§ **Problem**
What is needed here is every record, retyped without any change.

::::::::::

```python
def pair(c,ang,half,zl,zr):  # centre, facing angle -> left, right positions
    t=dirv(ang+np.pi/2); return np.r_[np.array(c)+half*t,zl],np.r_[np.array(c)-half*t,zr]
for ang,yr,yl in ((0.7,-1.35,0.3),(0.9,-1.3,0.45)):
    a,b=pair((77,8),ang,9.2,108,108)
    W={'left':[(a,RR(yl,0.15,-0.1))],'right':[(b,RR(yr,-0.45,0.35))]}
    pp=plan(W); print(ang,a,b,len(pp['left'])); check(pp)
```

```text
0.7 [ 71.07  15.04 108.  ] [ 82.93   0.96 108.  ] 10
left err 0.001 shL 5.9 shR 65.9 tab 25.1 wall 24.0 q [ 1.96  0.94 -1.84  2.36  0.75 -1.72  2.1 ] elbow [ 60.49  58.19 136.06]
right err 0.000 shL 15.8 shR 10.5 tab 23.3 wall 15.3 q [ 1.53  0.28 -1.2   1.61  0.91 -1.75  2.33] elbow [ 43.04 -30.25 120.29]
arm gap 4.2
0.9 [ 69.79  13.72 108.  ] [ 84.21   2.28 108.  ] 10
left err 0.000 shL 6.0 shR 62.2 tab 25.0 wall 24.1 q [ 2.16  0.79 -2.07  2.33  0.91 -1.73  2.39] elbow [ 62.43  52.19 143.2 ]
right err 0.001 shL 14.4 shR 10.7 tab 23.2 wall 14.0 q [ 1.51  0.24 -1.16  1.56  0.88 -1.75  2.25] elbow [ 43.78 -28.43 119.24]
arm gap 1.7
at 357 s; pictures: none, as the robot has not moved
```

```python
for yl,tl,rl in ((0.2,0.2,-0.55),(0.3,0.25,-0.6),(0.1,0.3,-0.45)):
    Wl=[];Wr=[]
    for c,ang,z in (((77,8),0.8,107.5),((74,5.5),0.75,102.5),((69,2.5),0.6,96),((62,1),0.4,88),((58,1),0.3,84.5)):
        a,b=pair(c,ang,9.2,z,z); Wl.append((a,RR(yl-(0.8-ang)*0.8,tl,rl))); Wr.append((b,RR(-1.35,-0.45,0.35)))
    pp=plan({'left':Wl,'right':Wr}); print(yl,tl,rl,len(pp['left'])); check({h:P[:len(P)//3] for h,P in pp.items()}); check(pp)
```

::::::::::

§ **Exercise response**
```python
def pair(c,ang,half,zl,zr):  # centre, facing angle -> left, right positions
    t=dirv(ang+np.pi/2); return np.r_[np.array(c)+half*t,zl],np.r_[np.array(c)-half*t,zr]
for ang,yr,yl in ((0.7,-1.35,0.3),(0.9,-1.3,0.45)):
    a,b=pair((77,8),ang,9.2,108,108)
    W={'left':[(a,RR(yl,0.15,-0.1))],'right':[(b,RR(yr,-0.45,0.35))]}
    pp=plan(W); print(ang,a,b,len(pp['left'])); check(pp)
```

```text
0.7 [ 71.07  15.04 108.  ] [ 82.93   0.96 108.  ] 10
left err 0.001 shL 5.9 shR 65.9 tab 25.1 wall 24.0 q [ 1.96  0.94 -1.84  2.36  0.75 -1.72  2.1 ] elbow [ 60.49  58.19 136.06]
right err 0.000 shL 15.8 shR 10.5 tab 23.3 wall 15.3 q [ 1.53  0.28 -1.2   1.61  0.91 -1.75  2.33] elbow [ 43.04 -30.25 120.29]
arm gap 4.2
0.9 [ 69.79  13.72 108.  ] [ 84.21   2.28 108.  ] 10
left err 0.000 shL 6.0 shR 62.2 tab 25.0 wall 24.1 q [ 2.16  0.79 -2.07  2.33  0.91 -1.73  2.39] elbow [ 62.43  52.19 143.2 ]
right err 0.001 shL 14.4 shR 10.7 tab 23.2 wall 14.0 q [ 1.51  0.24 -1.16  1.56  0.88 -1.75  2.25] elbow [ 43.78 -28.43 119.24]
arm gap 1.7
at 357 s; pictures: none, as the robot has not moved
```

```python
for yl,tl,rl in ((0.2,0.2,-0.55),(0.3,0.25,-0.6),(0.1,0.3,-0.45)):
    Wl=[];Wr=[]
    for c,ang,z in (((77,8),0.8,107.5),((74,5.5),0.75,102.5),((69,2.5),0.6,96),((62,1),0.4,88),((58,1),0.3,84.5)):
        a,b=pair(c,ang,9.2,z,z); Wl.append((a,RR(yl-(0.8-ang)*0.8,tl,rl))); Wr.append((b,RR(-1.35,-0.45,0.35)))
    pp=plan({'left':Wl,'right':Wr}); print(yl,tl,rl,len(pp['left'])); check({h:P[:len(P)//3] for h,P in pp.items()}); check(pp)
```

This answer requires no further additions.